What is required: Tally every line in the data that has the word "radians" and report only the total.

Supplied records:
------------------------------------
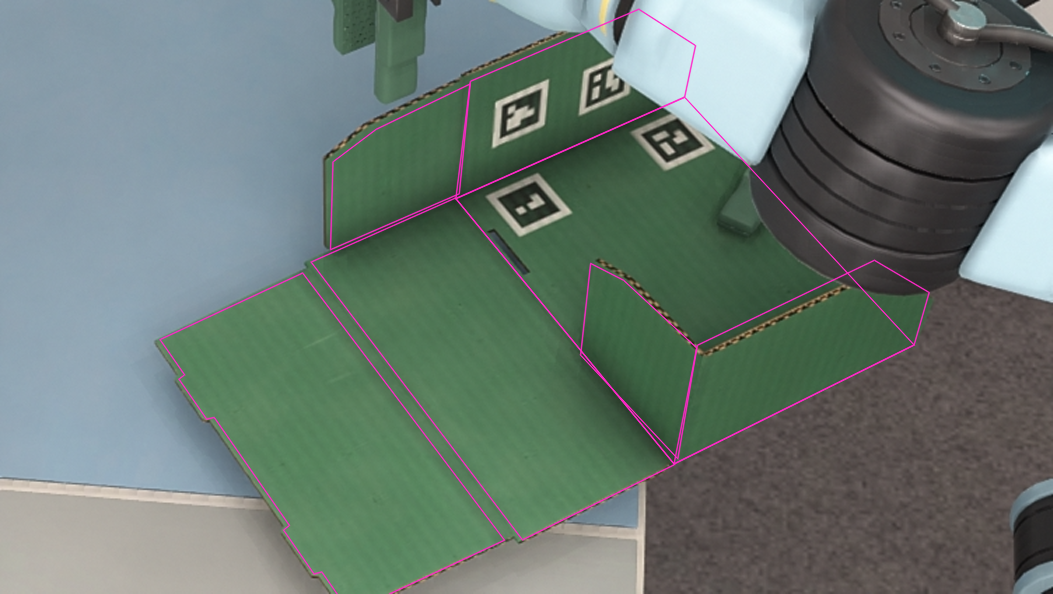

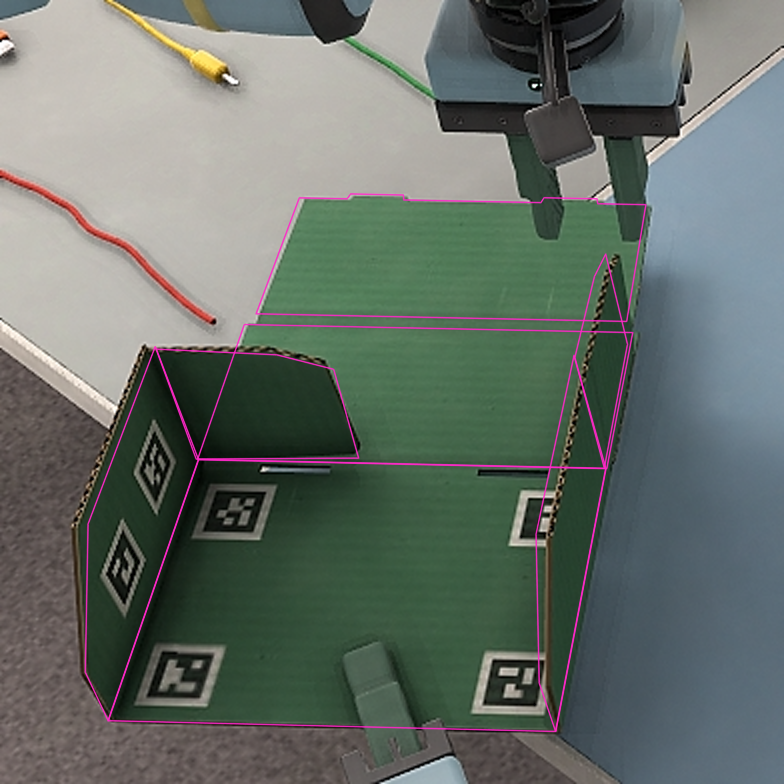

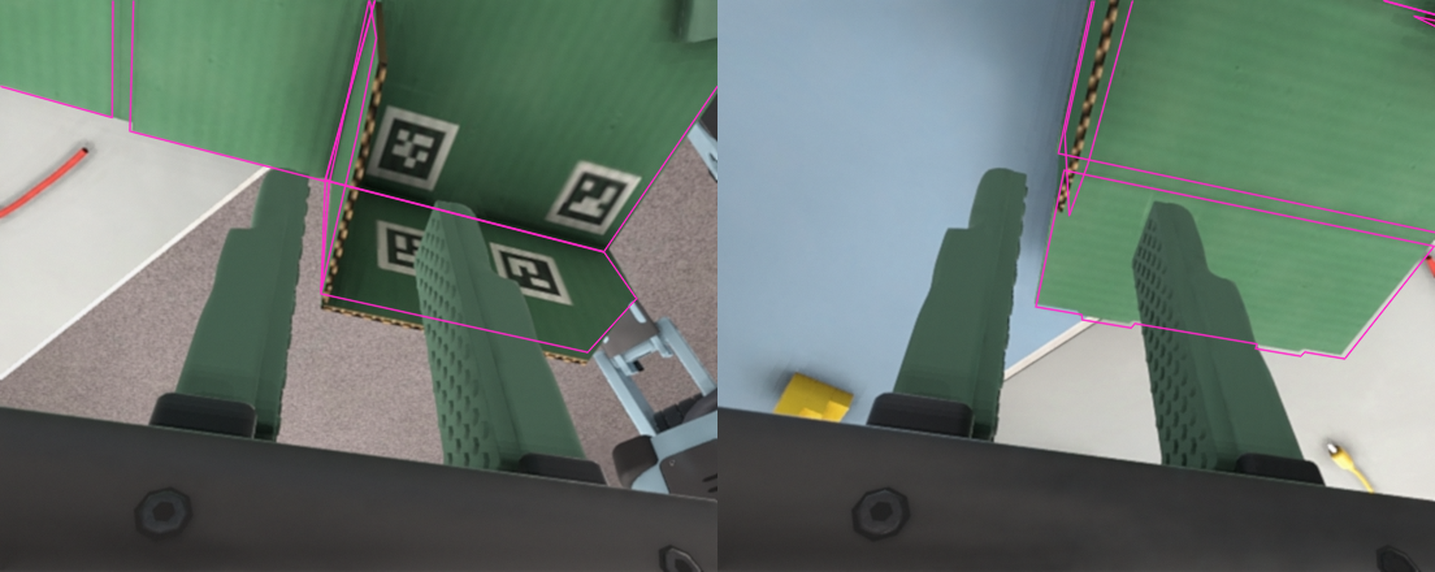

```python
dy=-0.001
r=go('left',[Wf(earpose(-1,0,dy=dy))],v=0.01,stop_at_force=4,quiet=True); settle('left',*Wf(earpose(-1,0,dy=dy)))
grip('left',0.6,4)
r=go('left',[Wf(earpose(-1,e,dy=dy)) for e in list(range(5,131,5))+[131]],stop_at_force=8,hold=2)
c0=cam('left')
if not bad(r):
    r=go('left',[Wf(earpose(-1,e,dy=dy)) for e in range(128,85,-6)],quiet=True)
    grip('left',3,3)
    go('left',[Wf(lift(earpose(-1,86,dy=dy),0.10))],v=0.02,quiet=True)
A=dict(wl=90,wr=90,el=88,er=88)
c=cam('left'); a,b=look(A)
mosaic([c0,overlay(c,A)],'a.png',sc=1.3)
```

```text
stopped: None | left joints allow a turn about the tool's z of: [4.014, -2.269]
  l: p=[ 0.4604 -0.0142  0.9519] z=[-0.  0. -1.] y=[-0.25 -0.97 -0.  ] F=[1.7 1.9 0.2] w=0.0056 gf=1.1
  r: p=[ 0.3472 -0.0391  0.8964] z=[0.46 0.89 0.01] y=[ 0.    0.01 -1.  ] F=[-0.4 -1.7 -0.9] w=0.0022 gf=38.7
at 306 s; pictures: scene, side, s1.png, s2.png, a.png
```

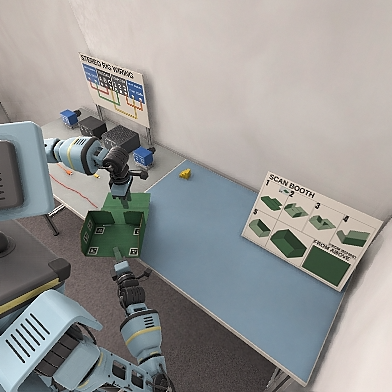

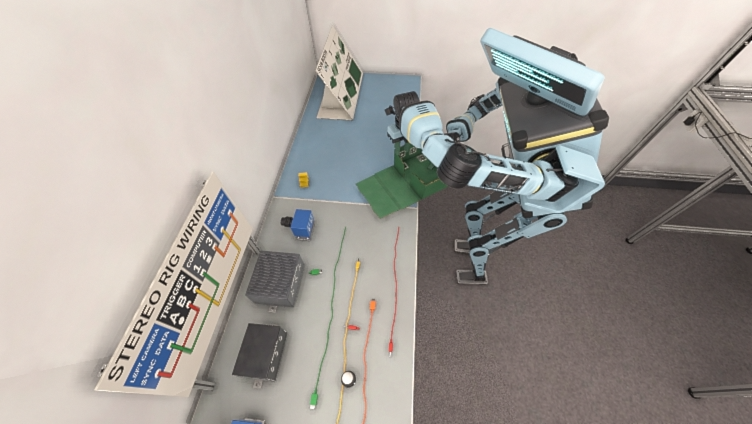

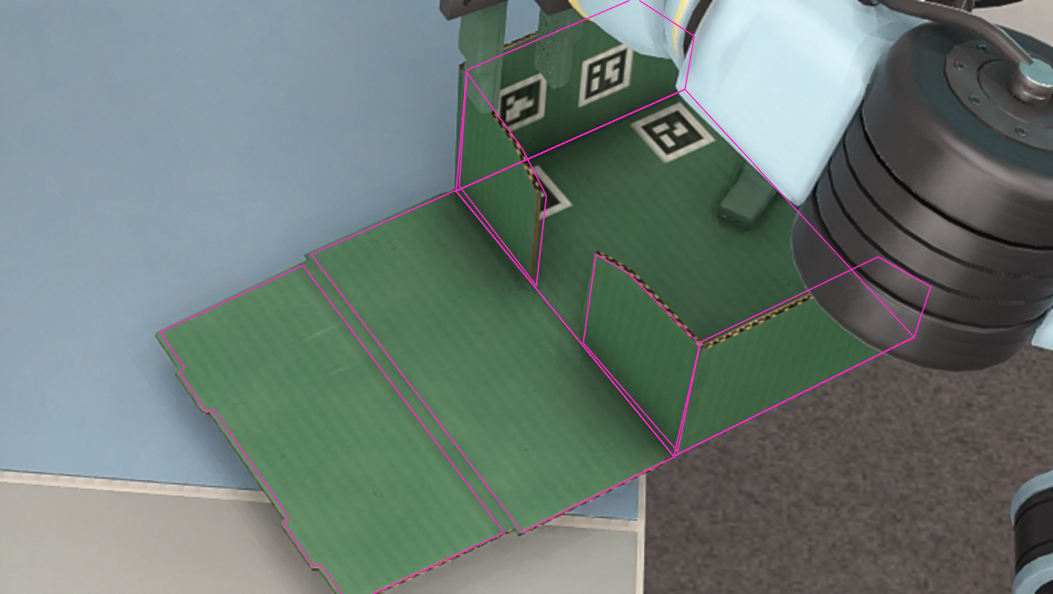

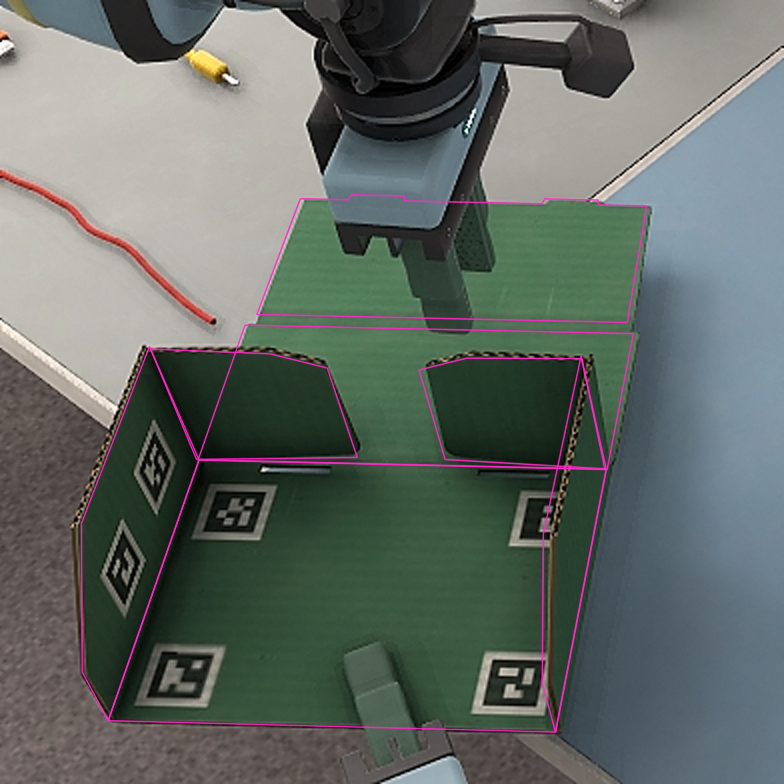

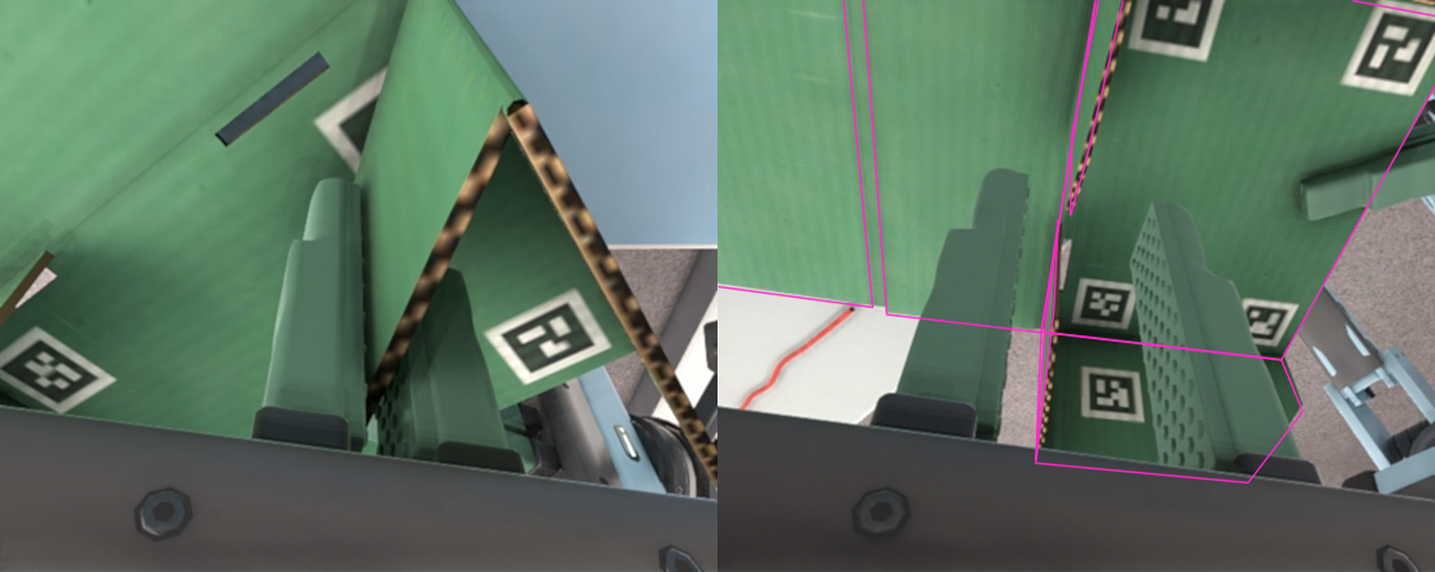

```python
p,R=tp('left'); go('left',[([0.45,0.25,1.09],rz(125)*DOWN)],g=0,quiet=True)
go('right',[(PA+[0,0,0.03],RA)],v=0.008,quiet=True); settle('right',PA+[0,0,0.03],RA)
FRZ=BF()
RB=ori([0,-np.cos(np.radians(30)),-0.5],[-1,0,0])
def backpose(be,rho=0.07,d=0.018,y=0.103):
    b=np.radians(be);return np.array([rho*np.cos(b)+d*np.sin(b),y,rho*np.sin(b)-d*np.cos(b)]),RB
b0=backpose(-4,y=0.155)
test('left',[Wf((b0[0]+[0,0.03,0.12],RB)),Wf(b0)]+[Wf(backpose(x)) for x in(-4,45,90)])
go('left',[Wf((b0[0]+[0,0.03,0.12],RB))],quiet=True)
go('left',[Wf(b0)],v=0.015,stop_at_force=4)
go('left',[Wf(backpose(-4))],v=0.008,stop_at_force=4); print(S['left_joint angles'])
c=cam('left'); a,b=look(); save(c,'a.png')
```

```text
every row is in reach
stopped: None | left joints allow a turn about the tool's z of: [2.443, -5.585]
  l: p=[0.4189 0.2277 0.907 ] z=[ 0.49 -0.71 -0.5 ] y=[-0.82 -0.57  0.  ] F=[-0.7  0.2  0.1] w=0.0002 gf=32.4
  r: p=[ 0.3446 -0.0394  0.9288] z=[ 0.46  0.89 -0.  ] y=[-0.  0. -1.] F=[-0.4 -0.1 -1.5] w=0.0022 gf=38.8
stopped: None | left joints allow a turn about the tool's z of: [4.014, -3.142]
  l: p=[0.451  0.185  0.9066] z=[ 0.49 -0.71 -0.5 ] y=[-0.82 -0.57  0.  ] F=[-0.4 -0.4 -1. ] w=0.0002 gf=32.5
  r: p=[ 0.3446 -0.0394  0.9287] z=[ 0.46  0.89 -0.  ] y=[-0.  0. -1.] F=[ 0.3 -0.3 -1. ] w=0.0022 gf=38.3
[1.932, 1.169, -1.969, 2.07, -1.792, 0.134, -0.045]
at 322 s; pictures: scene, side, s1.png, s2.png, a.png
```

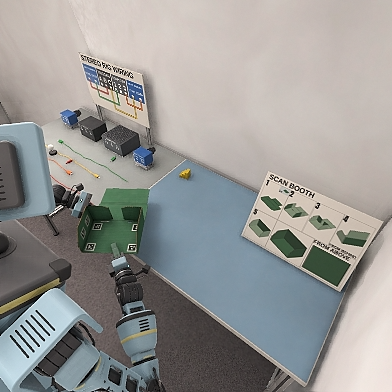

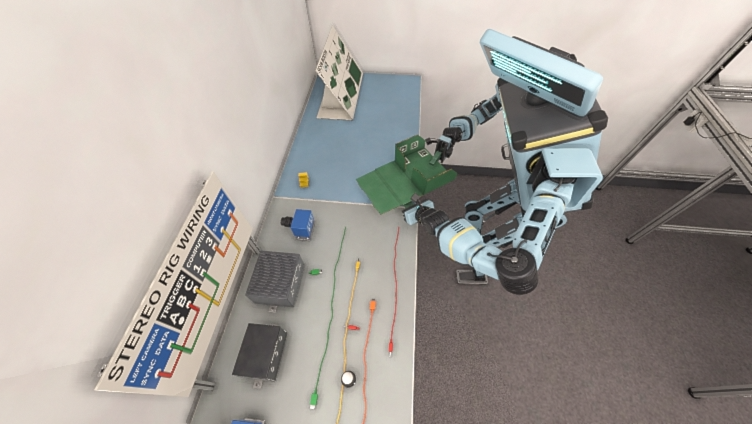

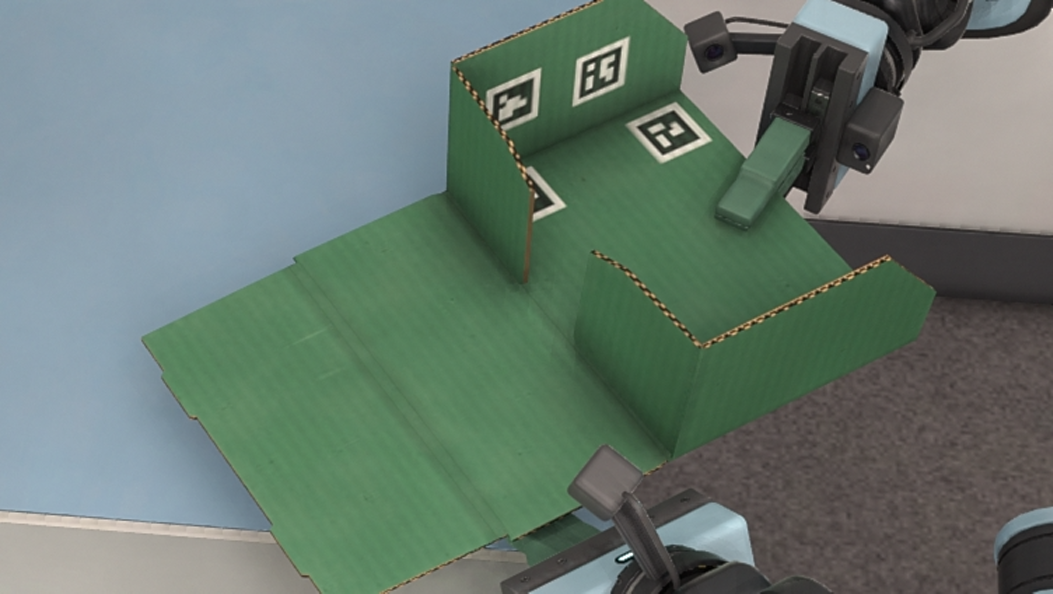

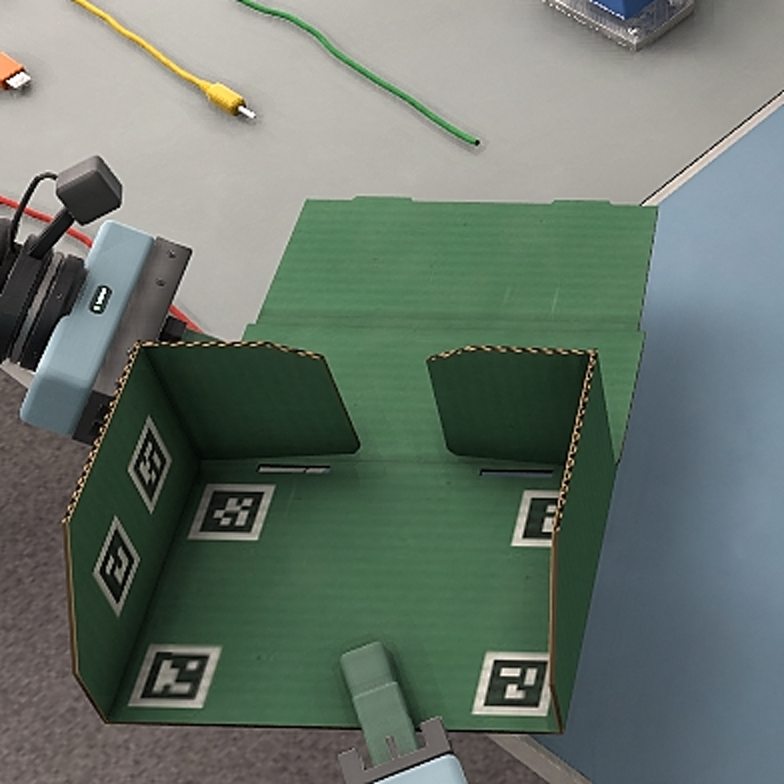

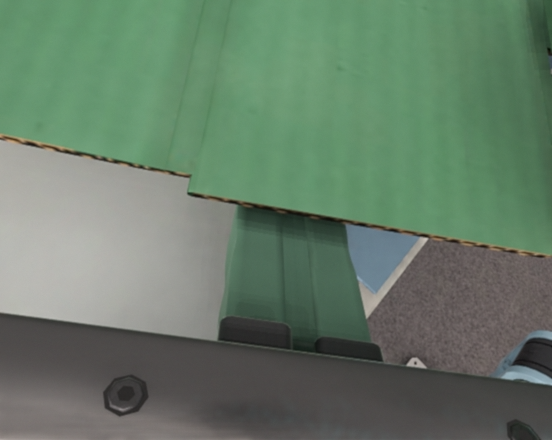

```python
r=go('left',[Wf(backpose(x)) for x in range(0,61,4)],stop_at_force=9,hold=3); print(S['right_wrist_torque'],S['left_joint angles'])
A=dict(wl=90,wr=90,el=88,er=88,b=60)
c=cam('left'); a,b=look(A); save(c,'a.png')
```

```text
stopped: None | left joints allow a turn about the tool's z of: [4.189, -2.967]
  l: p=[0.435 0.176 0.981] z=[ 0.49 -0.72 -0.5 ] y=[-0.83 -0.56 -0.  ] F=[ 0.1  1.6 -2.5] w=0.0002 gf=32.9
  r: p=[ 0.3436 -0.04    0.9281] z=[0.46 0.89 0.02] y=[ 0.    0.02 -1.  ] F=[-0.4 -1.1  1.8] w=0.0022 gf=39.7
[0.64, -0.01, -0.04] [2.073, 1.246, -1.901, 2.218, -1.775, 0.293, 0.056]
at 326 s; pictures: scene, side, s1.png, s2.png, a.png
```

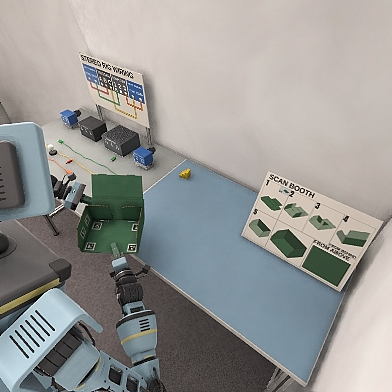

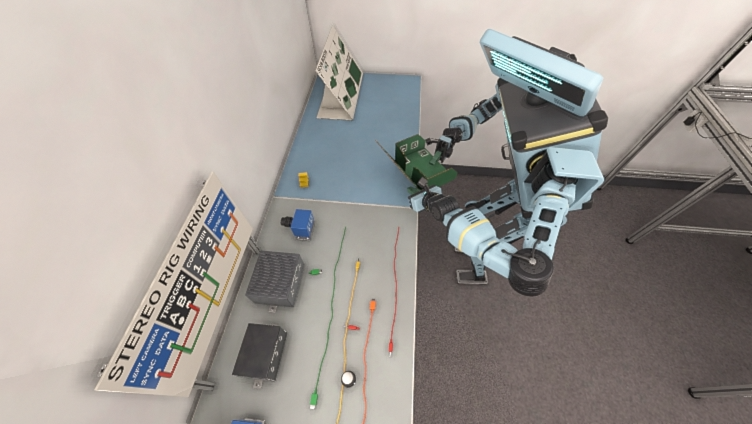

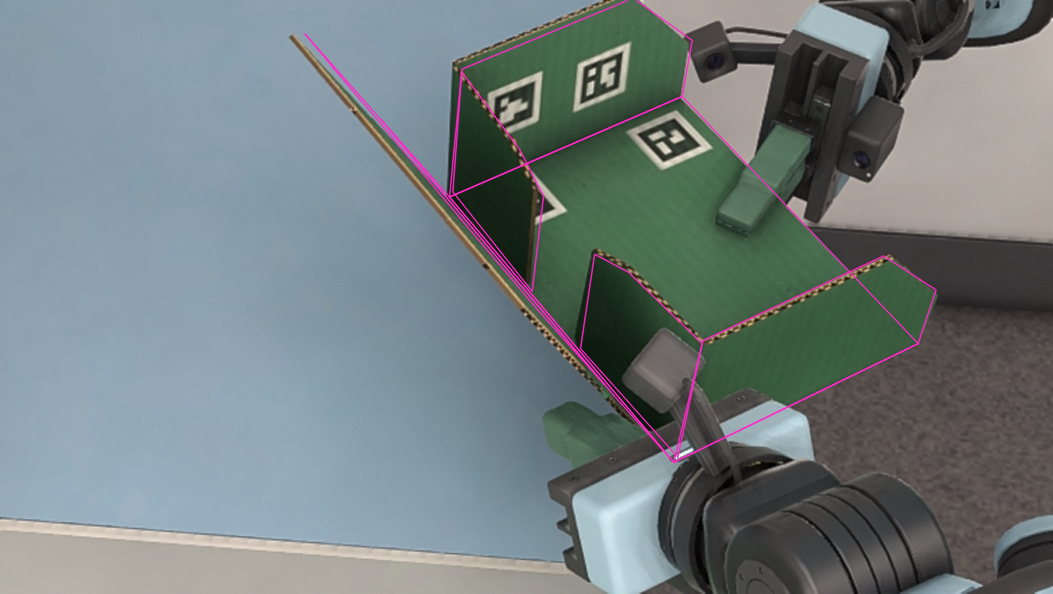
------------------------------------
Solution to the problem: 2